Contextual composition frameworks suffer from the lack of tailorability problem as well as
the preplanning problem. Contextual composition is employed in a range of component
frameworks including MTS contexts, EJB containers, COM+ contexts, CCM containers,
and CLR contexts. The lack of tailorability problem arises because the context properties
available are either fixed or extensible in an ad hoc manner. The preplanning problem
arises because accessing context properties constrains component architecture. Binding to
context properties involves exposing component functionality as instance methods and
supplying significant prerequisite composition infrastructure.
Aspect-oriented programming (AOP) addresses the problems of contextual composition,
but AOP solutions are difficult to adopt as they introduce language dependencies and
suffer problems with reusability.

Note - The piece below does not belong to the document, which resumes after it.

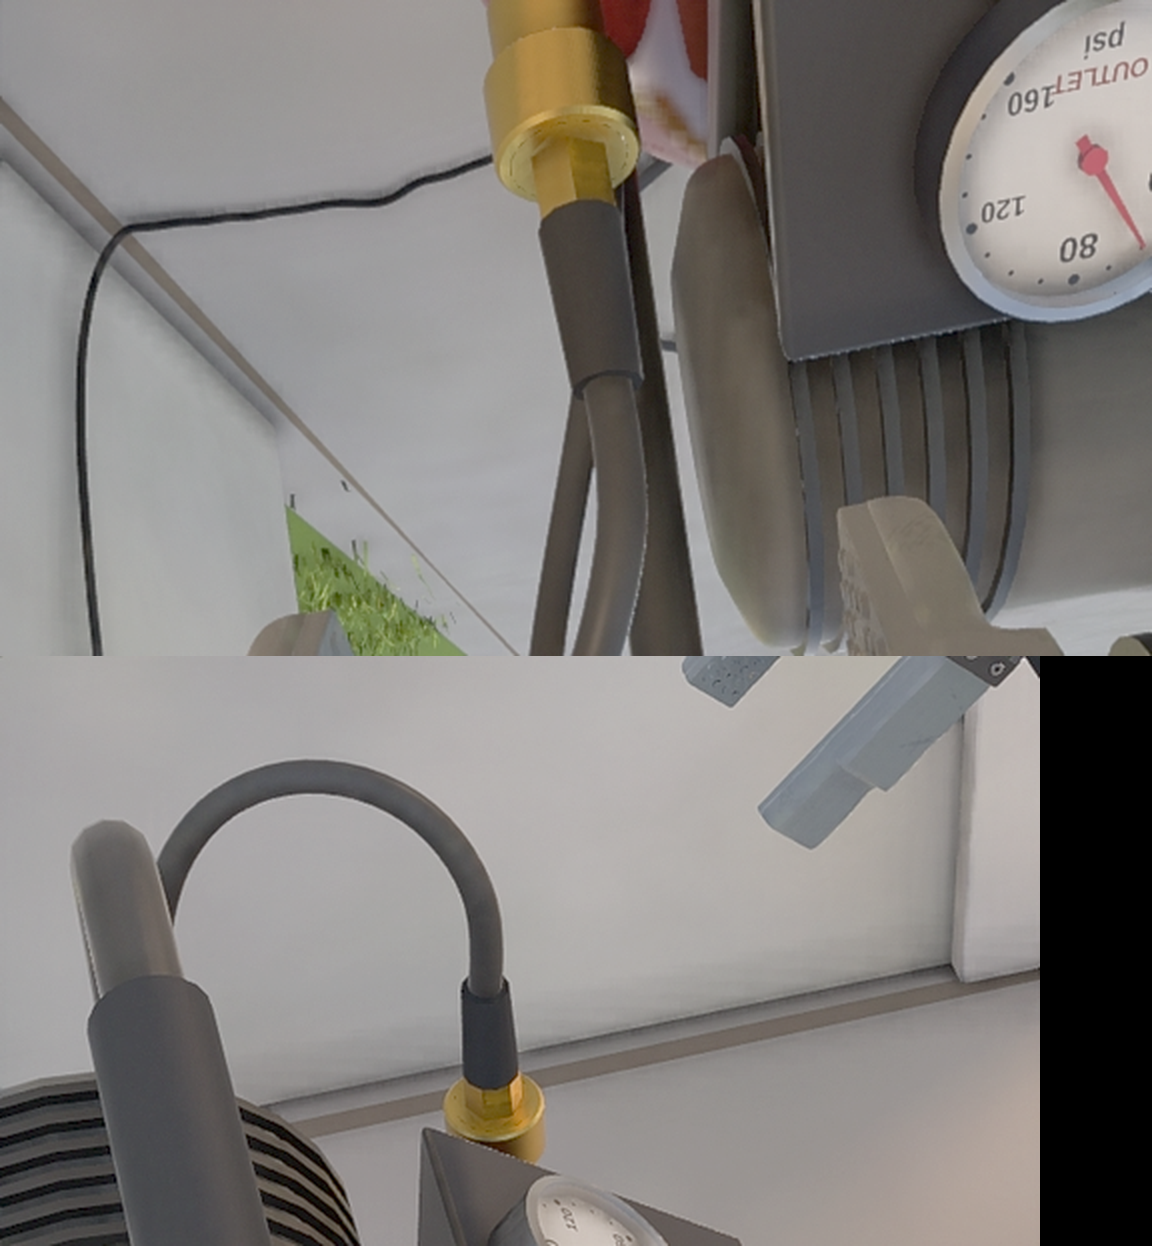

AOP offers language extensions that provide a linguistic
means of implementing new crosscutting concerns encapsulated in aspects. An emphasis
on noninvasive binding means AOP places fewer restrictions on component architecture,
but relying on language extensions forces components to align to a single language for
interoperability. Furthermore, reusability involves the customization of an aspect, which is
much more complex than declarative mechanisms used with contextual composition such
as attribute-based property selection.
This thesis introduces aspect-based properties, which avoid the restrictions of context
properties, provide language-independence and simplify reuse. Aspect-based properties
are implemented by aspects with pointcut-advice semantics, and composition is the
responsibility of the aspect weaver rather than the components being composed. The
underlying aspect model is language-independent in that it allows aspects and components
to be written in a variety of languages and freely intermixed. Aspect-based properties use
attribute-based property selection to allow reuse without the need to customise an aspect.
An implementation for standardised Common Language Infrastructure (CLI) demonstrates
aspect-based properties to be easy to adopt and to solve the problems identified with
context properties. Aspect-based properties are implemented as CLI components with
XML-based crosscutting specifications that are composed with application components
using a load-time weaver. For reusability, aspect-component bindings are written in terms
of attributes types, but for support of legacy components custom crosscutting is available
in which bindings are specified in terms of CLI metadata. Language-independence is
available in either case, which we demonstrate by weaving aspect-based properties and
components written in object-oriented, procedural and functional programming languages.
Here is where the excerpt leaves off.